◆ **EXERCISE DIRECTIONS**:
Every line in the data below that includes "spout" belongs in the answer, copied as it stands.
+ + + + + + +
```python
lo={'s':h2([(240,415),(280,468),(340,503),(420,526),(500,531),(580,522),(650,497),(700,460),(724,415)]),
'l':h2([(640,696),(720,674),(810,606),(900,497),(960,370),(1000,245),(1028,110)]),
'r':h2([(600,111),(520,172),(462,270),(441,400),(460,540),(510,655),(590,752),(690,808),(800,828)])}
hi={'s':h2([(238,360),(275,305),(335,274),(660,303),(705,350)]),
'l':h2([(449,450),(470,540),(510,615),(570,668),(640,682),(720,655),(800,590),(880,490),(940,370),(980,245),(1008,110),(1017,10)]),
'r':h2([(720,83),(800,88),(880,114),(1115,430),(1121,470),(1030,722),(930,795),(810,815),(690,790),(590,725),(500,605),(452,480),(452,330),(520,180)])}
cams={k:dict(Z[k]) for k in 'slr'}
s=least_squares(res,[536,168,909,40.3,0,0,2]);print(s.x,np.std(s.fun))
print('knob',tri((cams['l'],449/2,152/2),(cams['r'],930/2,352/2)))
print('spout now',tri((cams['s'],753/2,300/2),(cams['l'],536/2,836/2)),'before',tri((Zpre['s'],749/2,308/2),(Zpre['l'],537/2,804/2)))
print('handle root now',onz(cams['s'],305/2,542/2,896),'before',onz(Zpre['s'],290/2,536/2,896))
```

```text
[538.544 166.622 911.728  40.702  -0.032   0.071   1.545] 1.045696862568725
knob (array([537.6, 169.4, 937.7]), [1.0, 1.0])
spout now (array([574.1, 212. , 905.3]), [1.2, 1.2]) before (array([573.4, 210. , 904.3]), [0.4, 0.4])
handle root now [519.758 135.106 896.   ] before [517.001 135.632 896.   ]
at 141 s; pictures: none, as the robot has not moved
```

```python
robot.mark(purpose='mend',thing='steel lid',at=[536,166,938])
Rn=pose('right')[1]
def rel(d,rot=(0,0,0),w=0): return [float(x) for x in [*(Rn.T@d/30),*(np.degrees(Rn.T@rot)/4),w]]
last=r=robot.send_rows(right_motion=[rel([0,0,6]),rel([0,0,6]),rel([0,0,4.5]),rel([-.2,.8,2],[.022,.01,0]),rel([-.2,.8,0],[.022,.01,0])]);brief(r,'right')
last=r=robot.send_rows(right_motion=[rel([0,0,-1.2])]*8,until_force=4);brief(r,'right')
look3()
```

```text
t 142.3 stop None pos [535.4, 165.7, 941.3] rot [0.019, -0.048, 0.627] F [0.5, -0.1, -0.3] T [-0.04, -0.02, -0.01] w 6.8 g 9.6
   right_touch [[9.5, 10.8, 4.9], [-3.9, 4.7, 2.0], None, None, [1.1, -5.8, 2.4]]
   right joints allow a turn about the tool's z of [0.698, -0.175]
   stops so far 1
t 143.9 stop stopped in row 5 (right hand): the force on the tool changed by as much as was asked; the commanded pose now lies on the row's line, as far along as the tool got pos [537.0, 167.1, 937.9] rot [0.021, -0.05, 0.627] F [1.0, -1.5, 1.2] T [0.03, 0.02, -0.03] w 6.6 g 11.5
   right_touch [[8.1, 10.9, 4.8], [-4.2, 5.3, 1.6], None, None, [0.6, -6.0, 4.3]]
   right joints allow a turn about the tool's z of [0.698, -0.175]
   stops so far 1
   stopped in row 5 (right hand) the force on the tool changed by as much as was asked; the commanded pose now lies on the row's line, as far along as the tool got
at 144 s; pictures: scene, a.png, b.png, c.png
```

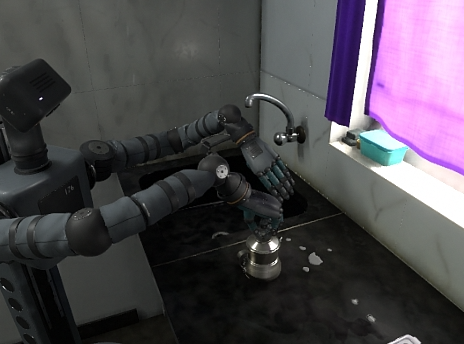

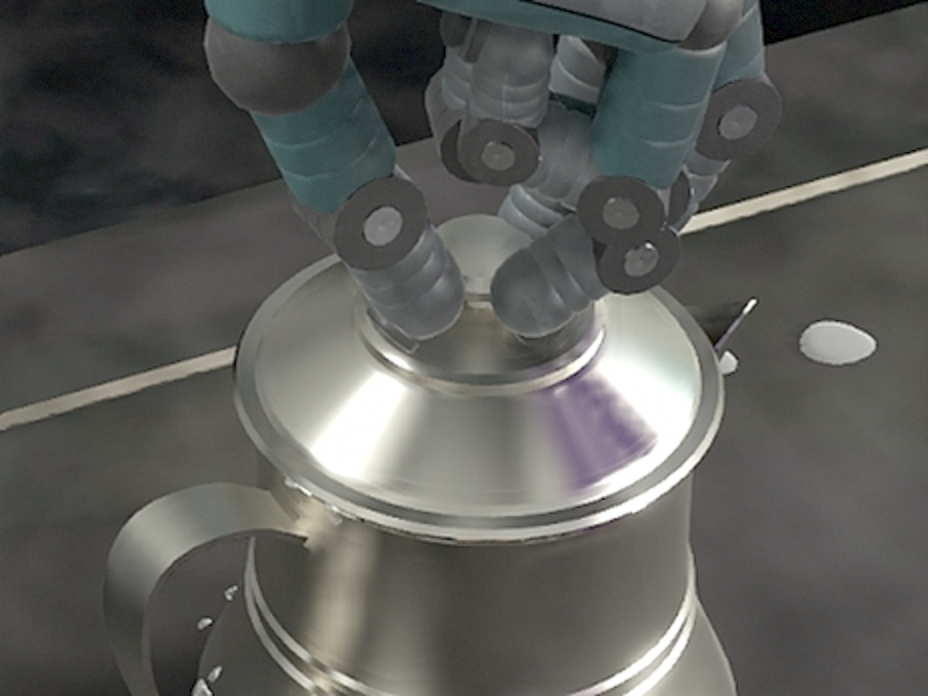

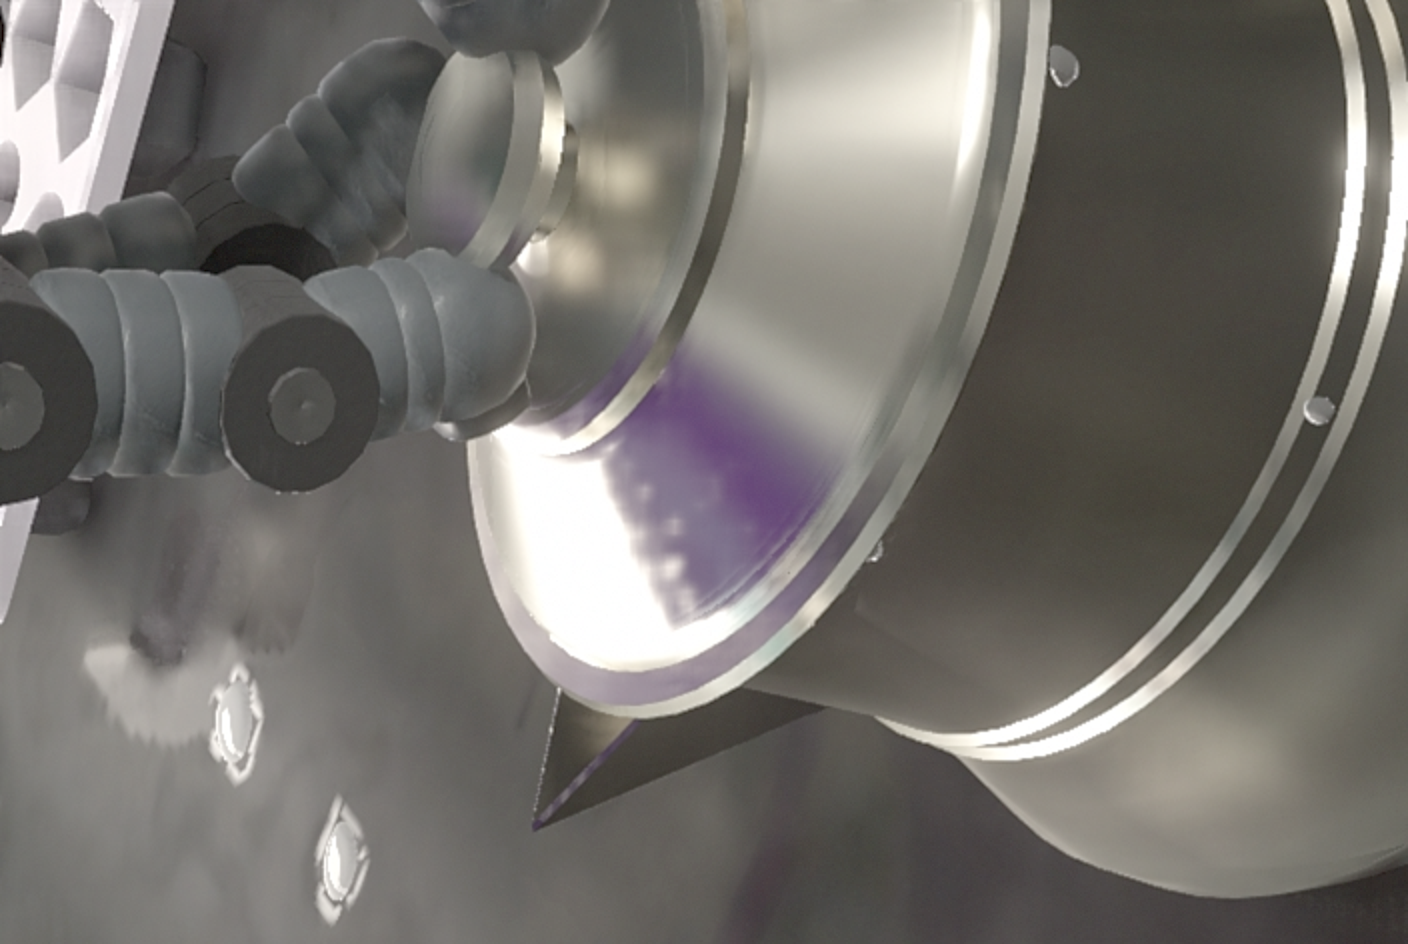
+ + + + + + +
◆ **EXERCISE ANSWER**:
print('spout now',tri((cams['s'],753/2,300/2),(cams['l'],536/2,836/2)),'before',tri((Zpre['s'],749/2,308/2),(Zpre['l'],537/2,804/2)))
spout now (array([574.1, 212. , 905.3]), [1.2, 1.2]) before (array([573.4, 210. , 904.3]), [0.4, 0.4])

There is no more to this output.